Appellant seems to put much reliance on the fact that it did not solicit business. As it was pointed out in Shealy v. Challenger Manufacturing Co., 304 F. (2d) 102 (4th Cir.1962), solicitation is not a sine qua non of jurisdictional power. "If the defendant, like the maker of a better mousetrap, is fortunate enough to get the business without active solicitation, it does not gain immunity from an exercise of jurisdiction by those states in which it engages in substantial activity of a different sort." Shealy, supra.
Appellant also relies on Fontanetta v. American Board of Internal Medicine, 303 F. Supp. 427 (E.D.N.Y. 1969), aff'd 421 F. (2d) 355 (2d Cir.1970). There a doctor who flunked his oral examination was suing on the basis of an implied contract to administer the test fairly. The defendant there had no contacts with the forum other than correspondence with doctors seeking certification and making arrangements for the administration of the exams. The court held that the New York aspects of the relationship were minimal and that the doctor's claim was based on what happened in Philadelphia where the test was graded, not in New York where he was tested. The continual accreditation process, the periodic inspection trips by AICS, the regular payment of fees by South Carolina schools, and the element of detrimental reliance induced by appellant by certification already given distinguish the case at bar significantly.
The contacts involved here are considerably more substantial than those of the foreign corporation in Phillips v. Knapp-Monarch Co., 245 S.C. 383, 140 S.E. (2d) 786 (1965), which had no contact with South Carolina other than shipping a solitary coffee brewer to an independent South Carolina merchant and those of the foreign corporation in Clawson v. Garland, 37 F.R.D. 324 (D.S.C. 1965), *468 which conducted one demonstration in this State and shipped two cranes here.

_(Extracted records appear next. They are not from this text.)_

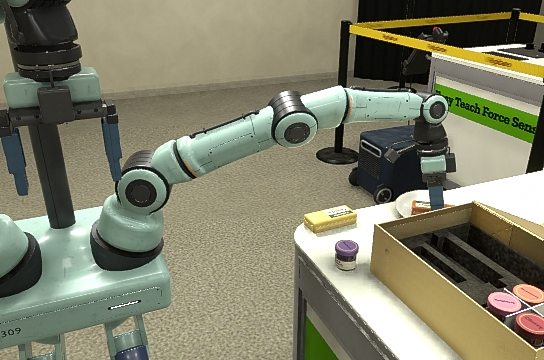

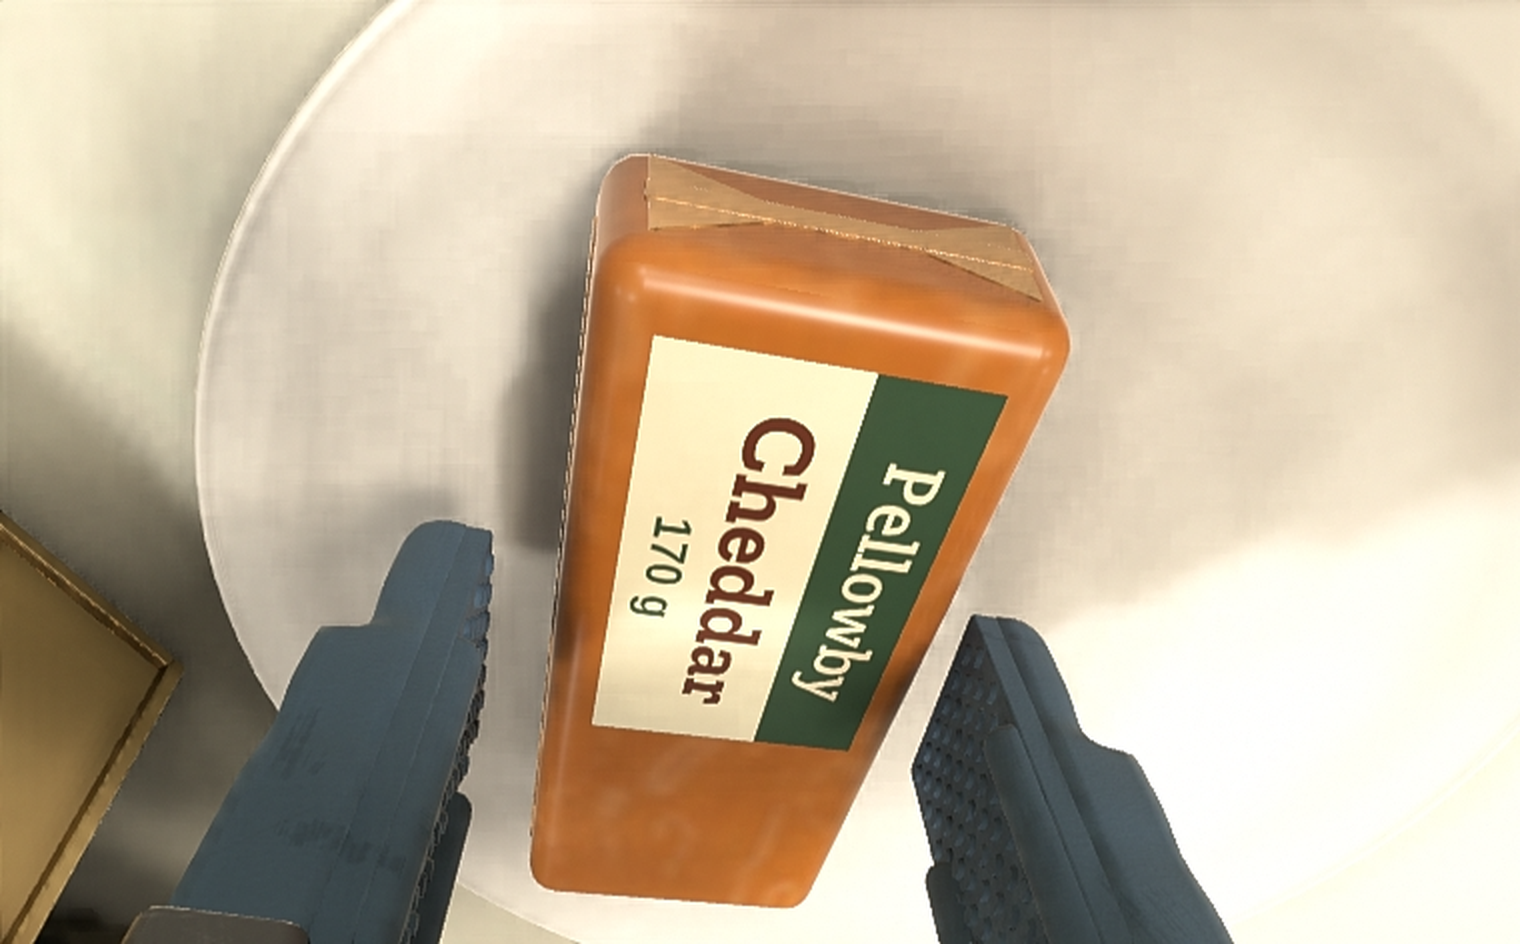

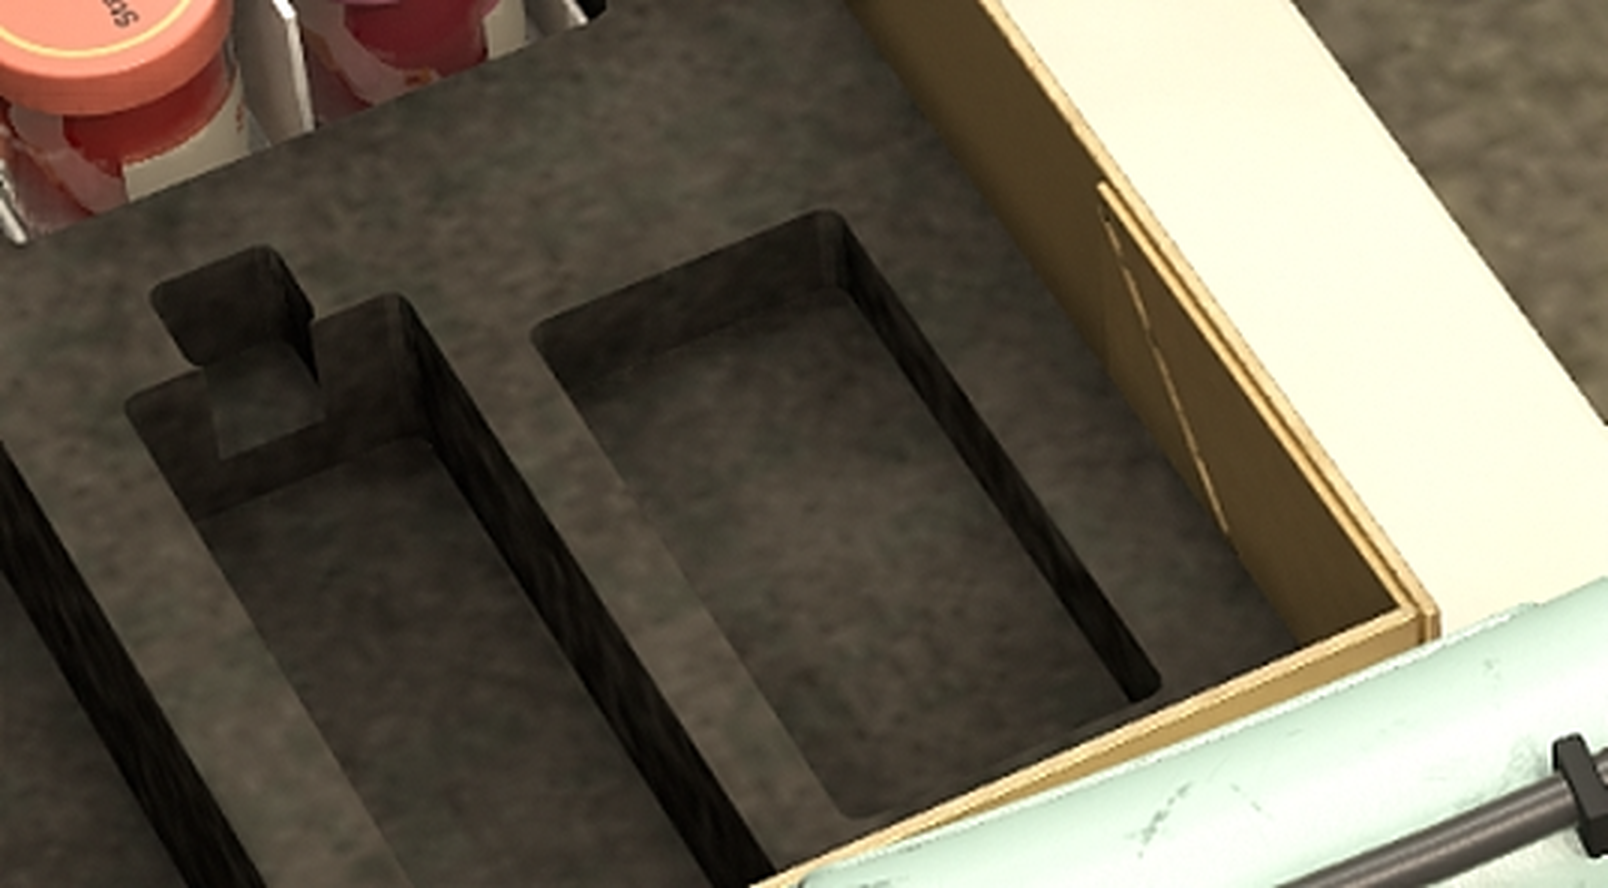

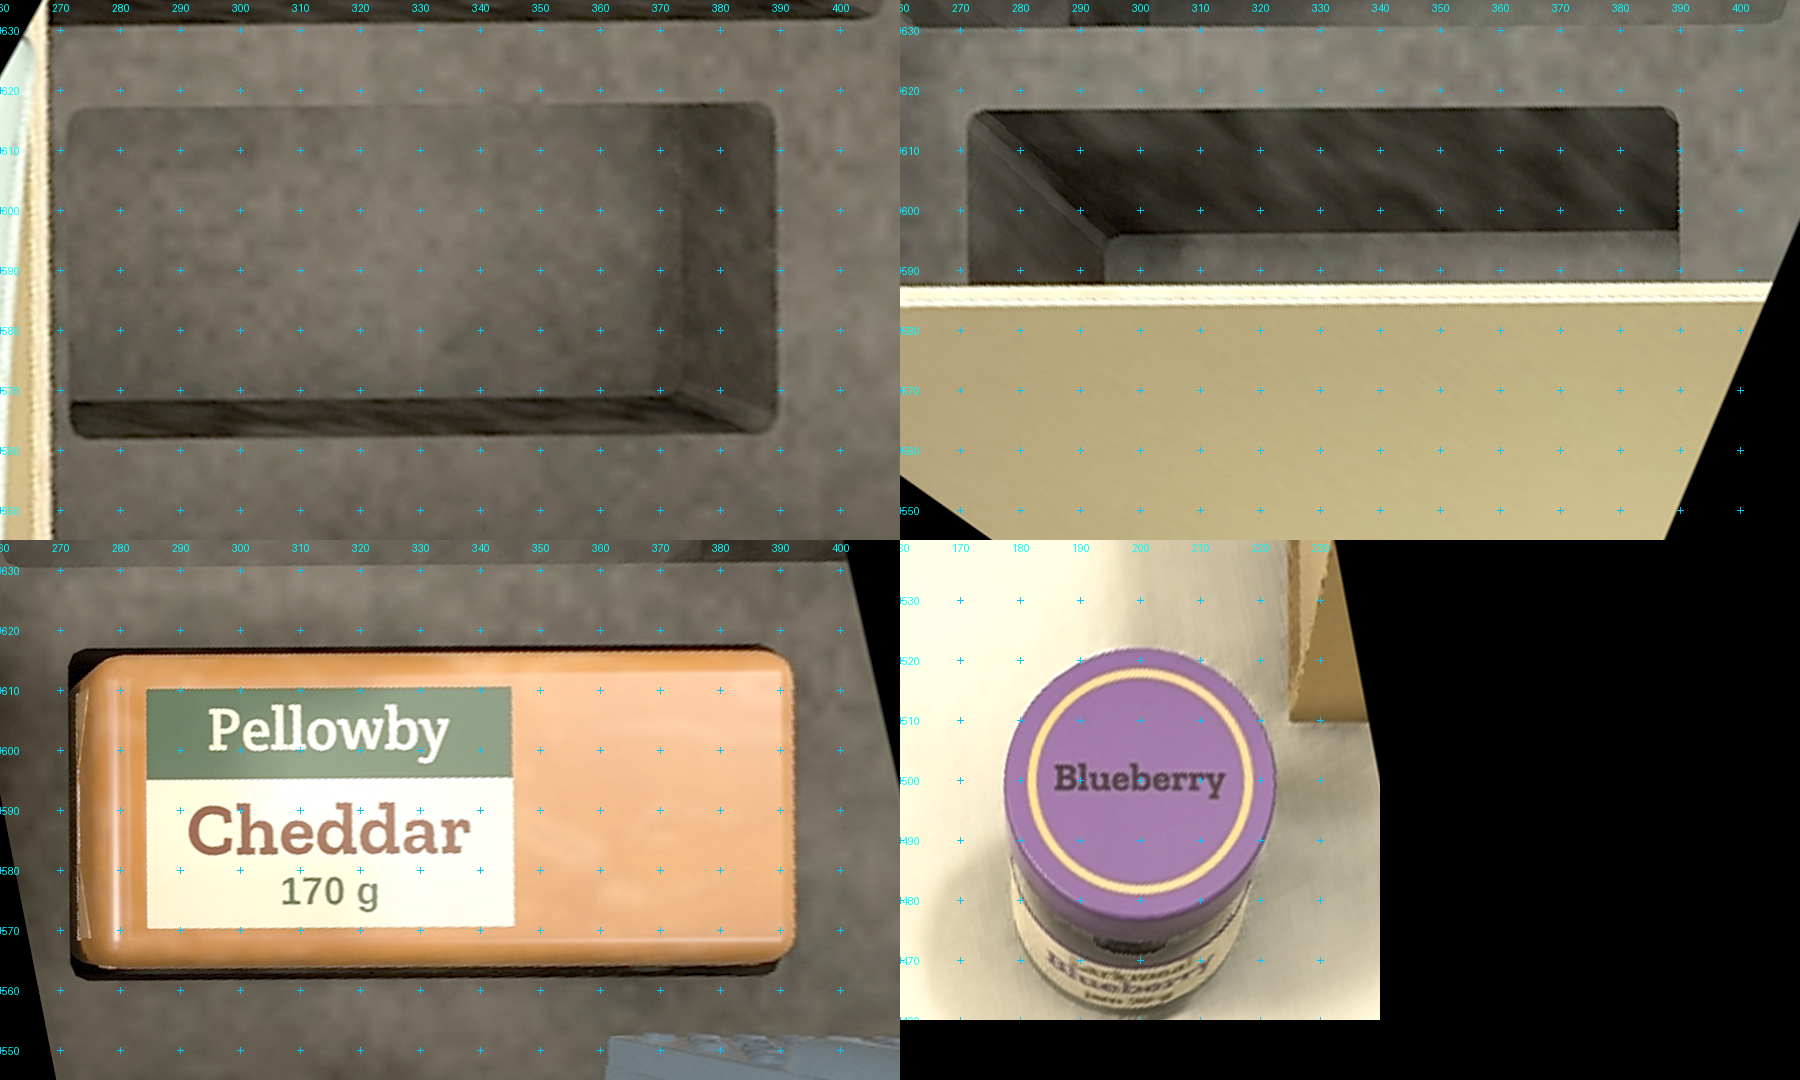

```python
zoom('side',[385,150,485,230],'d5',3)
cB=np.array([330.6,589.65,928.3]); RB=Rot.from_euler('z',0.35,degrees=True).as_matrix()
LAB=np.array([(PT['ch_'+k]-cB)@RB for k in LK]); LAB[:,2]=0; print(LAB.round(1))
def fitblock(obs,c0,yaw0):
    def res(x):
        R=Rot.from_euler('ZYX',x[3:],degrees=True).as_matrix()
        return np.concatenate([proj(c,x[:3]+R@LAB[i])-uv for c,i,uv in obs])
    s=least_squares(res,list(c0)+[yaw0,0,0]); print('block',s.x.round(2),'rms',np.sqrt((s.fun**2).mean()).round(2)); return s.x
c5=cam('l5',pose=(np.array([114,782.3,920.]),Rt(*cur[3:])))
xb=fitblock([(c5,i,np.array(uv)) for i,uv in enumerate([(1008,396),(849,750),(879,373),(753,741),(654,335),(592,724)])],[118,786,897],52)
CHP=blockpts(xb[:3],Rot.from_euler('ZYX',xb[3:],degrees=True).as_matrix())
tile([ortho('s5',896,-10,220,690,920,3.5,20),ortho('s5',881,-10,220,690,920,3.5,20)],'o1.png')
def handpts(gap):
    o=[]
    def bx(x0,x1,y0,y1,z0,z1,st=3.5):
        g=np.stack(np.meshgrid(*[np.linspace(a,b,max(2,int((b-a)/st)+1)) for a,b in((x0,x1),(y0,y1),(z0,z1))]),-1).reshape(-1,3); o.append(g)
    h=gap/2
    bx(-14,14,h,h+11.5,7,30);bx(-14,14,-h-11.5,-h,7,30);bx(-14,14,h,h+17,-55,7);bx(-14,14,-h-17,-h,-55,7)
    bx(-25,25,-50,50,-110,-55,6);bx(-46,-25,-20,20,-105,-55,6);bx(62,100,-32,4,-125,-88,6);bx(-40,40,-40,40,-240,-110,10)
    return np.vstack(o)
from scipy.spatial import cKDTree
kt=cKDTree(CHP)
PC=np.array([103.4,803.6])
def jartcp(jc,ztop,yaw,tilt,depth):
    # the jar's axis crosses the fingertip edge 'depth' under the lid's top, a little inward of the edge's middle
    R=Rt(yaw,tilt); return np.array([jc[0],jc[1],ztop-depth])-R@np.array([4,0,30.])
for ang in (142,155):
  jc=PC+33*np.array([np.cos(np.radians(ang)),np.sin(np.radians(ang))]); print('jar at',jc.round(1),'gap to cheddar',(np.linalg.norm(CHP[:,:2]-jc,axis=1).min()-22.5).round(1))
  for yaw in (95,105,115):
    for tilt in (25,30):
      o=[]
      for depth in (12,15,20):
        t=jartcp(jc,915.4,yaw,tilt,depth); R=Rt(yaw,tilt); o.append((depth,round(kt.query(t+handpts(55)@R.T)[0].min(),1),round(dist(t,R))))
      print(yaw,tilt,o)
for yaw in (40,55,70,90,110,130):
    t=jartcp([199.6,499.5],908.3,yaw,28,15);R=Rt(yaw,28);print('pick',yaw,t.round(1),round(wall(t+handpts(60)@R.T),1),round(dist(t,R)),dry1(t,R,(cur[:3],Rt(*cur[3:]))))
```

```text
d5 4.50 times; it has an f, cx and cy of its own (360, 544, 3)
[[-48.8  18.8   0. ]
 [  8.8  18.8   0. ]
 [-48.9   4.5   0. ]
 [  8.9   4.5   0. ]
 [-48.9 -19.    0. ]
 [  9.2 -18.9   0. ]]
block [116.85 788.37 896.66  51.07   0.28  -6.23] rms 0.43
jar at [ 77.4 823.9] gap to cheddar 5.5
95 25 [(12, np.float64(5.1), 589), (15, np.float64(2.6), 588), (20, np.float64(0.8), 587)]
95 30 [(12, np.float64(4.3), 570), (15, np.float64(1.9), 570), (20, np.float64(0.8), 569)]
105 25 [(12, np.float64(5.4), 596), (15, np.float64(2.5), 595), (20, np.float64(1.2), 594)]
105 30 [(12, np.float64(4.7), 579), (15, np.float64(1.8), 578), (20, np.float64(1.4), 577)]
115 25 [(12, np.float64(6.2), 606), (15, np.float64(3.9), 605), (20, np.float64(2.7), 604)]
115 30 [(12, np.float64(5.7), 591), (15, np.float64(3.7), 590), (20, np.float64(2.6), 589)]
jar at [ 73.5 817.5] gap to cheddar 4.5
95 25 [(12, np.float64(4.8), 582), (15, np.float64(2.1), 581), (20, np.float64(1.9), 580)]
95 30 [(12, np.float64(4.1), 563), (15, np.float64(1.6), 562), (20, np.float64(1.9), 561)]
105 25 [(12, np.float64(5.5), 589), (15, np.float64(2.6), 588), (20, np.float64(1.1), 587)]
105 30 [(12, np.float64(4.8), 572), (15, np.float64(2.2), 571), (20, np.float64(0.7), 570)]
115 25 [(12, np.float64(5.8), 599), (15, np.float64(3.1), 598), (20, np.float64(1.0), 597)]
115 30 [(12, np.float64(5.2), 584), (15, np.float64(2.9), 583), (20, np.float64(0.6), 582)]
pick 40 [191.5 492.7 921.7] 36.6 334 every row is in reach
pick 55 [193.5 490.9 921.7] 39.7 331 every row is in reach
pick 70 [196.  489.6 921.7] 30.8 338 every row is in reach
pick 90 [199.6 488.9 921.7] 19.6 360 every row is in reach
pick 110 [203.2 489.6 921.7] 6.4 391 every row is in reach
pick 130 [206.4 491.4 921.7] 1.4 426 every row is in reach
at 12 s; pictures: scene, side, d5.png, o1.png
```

The decision of the trial court should be affirmed unless unsupported by the evidence or influenced by error of law. Nucor Corp. v. Faneuil Construction, S.C. 215 S.E. (2d) 634 (decided June 4, 1975). It is apparent from the facts heretofore recited that respondents have sustained their burden of proof that appellant had substantial contacts with this State and that the trial judge in finding jurisdiction reached his conclusion squarely in accordance with our recent decisions.
The exceptions of the appellant are overruled and the judgment below is,
Affirmed.
LEWIS, C.J., and LITTLEJOHN, NESS and RHODES, JJ., concur.